L’avenir du pays dépend de la confiance que sauront donner ses futurs gouvernants. Et à voir l’image renvoyée à l’intérieur et à l’extérieur du pays par un Rached Ghannouchi qui prône d’ores et déjà des hôtels familiaux et d’autres non familiaux, nombre de Tunisiens ne peuvent s’empêcher d’être inquiets. Pour Pr Ben Romdhane, ce sont les messages contradictoires qui poussent à l’inquiétude. «Les remises en cause des acquis modernistes de notre pays de manière sournoise ou ouverte (l’adoption et l’avortement en particulier) et de son ouverture culturelle et économique (remise en cause de l’enseignement des langues étrangères, du tourisme, …), les atteintes répétées à l’intégrité physique et mentale des femmes depuis les dernières élections (dans les institutions universitaires et dans les rues) soulèvent des inquiétudes légitimes chez les citoyens et chez les acteurs économiques».

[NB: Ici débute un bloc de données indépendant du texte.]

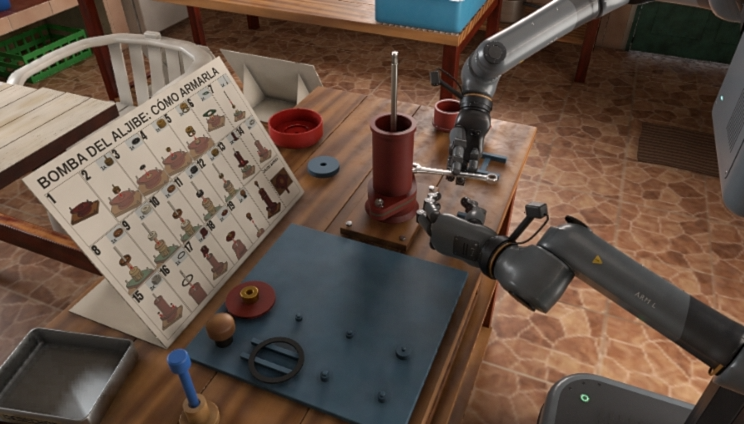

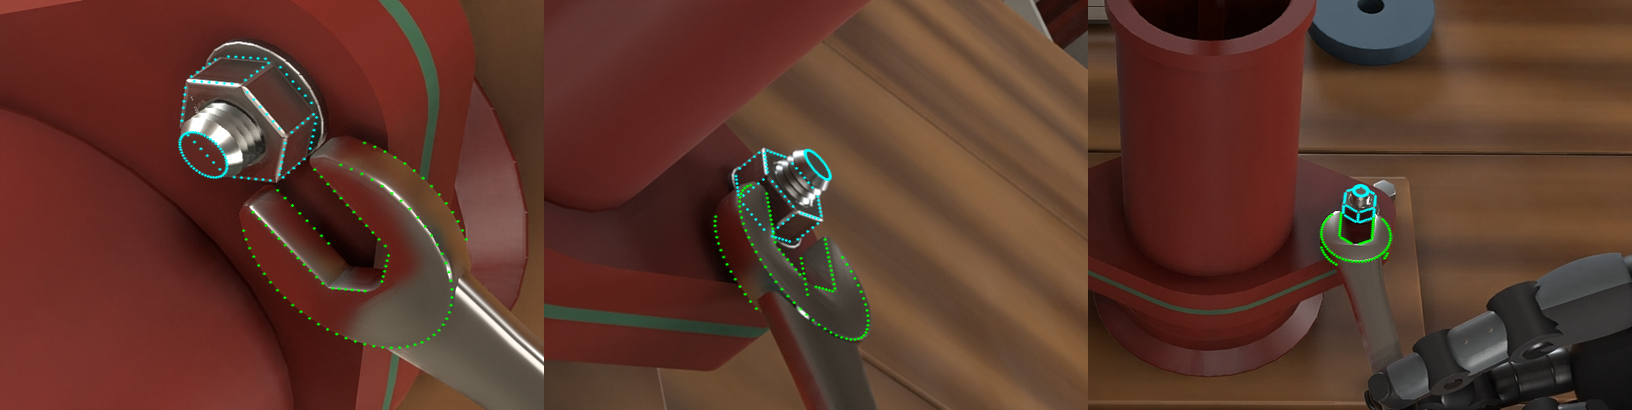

La sortie de la crise économique et sociale dans laquelle notre pays est plongé exige tout le contraire: l’affirmation claire et nette de notre ouverture sur le monde, la garantie et la protection des libertés et de l’égalité. Ennahdha doit dénoncer avec vigueur ces comportements et délivrer des messages de tolérance, de respect des modes de vie des Tunisiens et des Tunisiennes et d’ouverture sur le monde et les autres cultures. Ce que ne cesse d’affirmer Hamadi Jebali dans ses différents discours publics: «Nous défendrons les droits de la femme, les principes de la tolérance, le respect de la différence et tous les acquis de la Tunisie. Nous veillerons à ce que ce soit inscrit dans la Constitution pour être au dessus de tout. Nous voulons que toutes les valeurs sûres du pays participent à sa construction. Notre défi est l’édification de notre Tunisie et non pas sa destruction».

Doit-on le croire? A première vue, rien ne s’y oppose et il ne sert à rien d’entrer dans la logique des procès d’intention. Ennahdha s’engage à respecter le modèle tunisien dans toutes ses dimensions modernistes, conservatrices, évoluées, ouvertes, différentes et diversifiées. «Si elle veut un gouvernement d’unité nationale, elle ne doit pas montrer d’empressement à s’emparer des leviers du pouvoir», estime Mahmoud Ben Romdhane. Ce à quoi rétorque Hamadi Jebali: «Nous tenons à associer tout le monde dans le gouvernement pour le bien de la Tunisie, car si nous nous cassons la gueule comme certains y tiennent, c’est notre pays qui en paiera le prix».